The Toronto property market show signs of unhealthy development as well. The situation between fundamentals and resale prices is the same as in Vancouver. The problem might be the potential inventory in the pipeline at a time when existing inventory is quite high. The condo research firm Urbanation recently noted:
There were 15,554 unsold Toronto condo units at the end of March, an increase of 27 per cent annually. They further estimated that if current trends persist, that number could approach the all-time high later this year.
Calgary

Calgary by Angela MacIsaa
The Teranet-National Bank House Price Index released on April 25th showed that prices in Calgary dropped by 0.6 per cent from January. In the past year, prices in Calgary rose by 1.3 per cent while they went up 6.1 per cent nationally. This shows how Toronto and Vancouver are deflecting the stats. This was the third month in a row of deceleration in the 12-month inflation in Canada.
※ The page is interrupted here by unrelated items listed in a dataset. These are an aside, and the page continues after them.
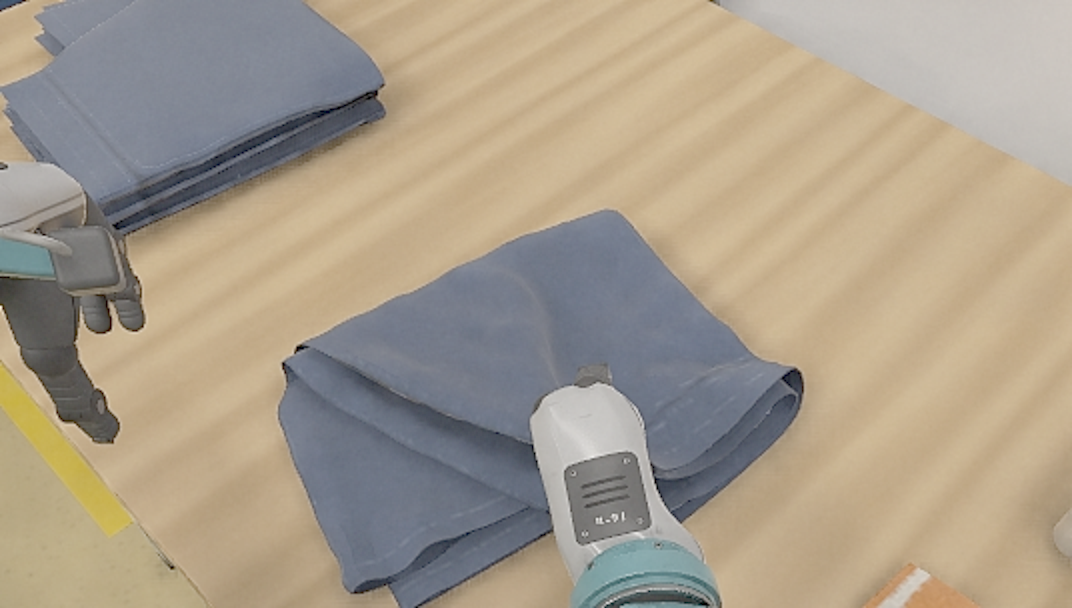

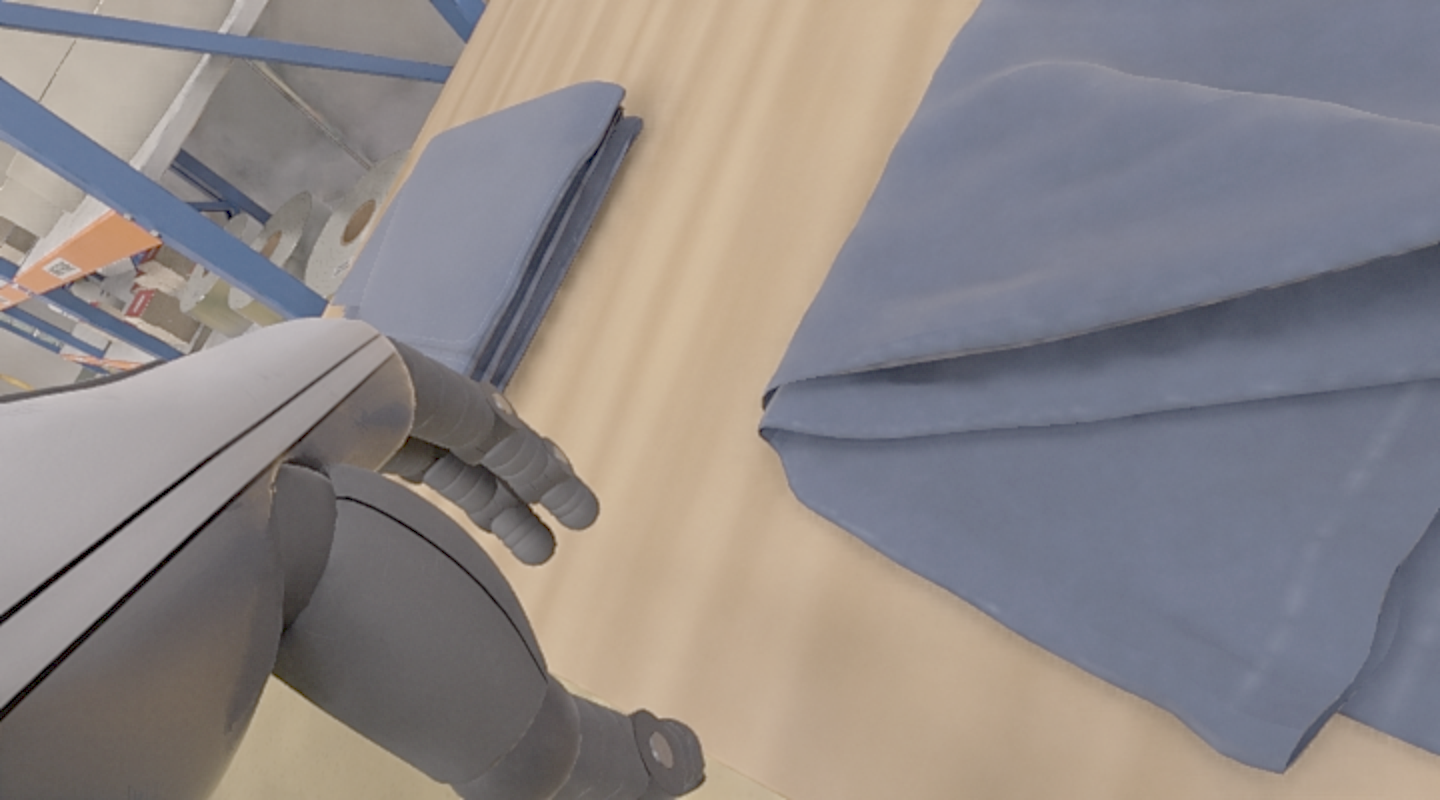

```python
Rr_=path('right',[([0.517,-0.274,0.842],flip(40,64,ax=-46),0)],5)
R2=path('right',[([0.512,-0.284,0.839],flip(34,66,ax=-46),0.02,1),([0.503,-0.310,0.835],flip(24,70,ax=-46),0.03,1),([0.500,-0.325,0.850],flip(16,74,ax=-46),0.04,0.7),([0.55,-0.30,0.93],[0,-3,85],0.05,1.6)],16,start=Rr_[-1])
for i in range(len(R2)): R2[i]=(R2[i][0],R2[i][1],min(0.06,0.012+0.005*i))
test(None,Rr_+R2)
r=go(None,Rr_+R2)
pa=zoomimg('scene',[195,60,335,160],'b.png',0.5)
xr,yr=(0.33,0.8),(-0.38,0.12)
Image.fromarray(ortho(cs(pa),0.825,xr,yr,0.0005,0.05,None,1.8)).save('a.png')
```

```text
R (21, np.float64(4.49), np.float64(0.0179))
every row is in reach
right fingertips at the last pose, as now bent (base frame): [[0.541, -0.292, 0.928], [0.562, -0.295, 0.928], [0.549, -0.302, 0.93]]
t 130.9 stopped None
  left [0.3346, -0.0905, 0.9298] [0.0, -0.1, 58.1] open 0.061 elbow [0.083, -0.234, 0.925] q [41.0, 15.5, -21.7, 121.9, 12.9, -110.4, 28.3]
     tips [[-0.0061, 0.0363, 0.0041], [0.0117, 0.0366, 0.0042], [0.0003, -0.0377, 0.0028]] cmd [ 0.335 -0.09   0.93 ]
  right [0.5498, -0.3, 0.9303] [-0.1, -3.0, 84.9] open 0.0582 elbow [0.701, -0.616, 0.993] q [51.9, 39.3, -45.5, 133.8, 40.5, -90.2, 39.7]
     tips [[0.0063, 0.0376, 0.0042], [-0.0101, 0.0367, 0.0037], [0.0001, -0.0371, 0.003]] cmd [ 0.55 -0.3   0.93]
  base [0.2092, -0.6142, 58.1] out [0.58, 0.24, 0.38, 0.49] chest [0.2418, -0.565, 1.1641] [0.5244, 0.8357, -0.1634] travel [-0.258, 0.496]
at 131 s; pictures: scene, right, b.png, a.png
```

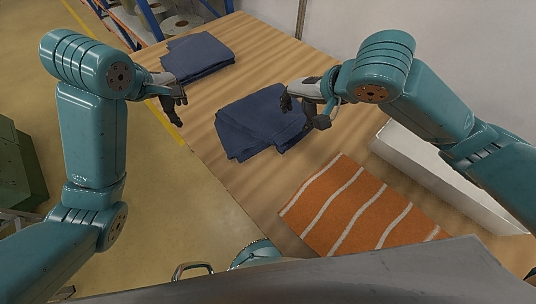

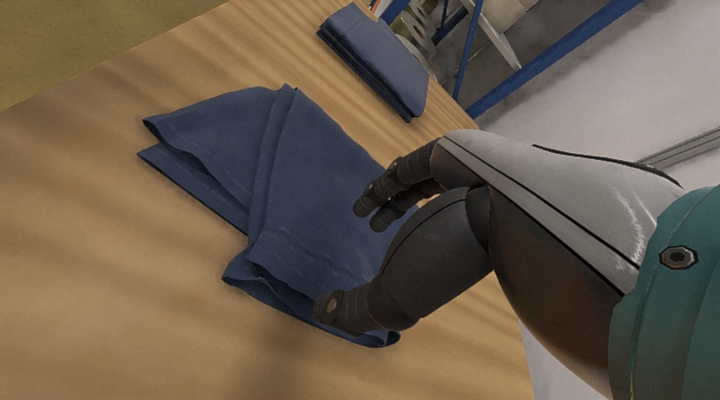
Mark Marc Pinsonneault from the National Bank commented on the situation of the Calgary real estate market:
Overall, the Canadian market is nevertheless balanced. One might notice that the number of sales was above 40,000 in March. But this resulted from a sudden increase concentrated in Ontario and Alberta. Also, a rise to this level in last December proved to be a one-month spike. Finally, March sales could have been spurred by special mortgage rate offers. So it is premature to conclude that the activity is set to return to pre-recession or post-recession peaks. Indeed, we still think that the market is in a consolidation phase.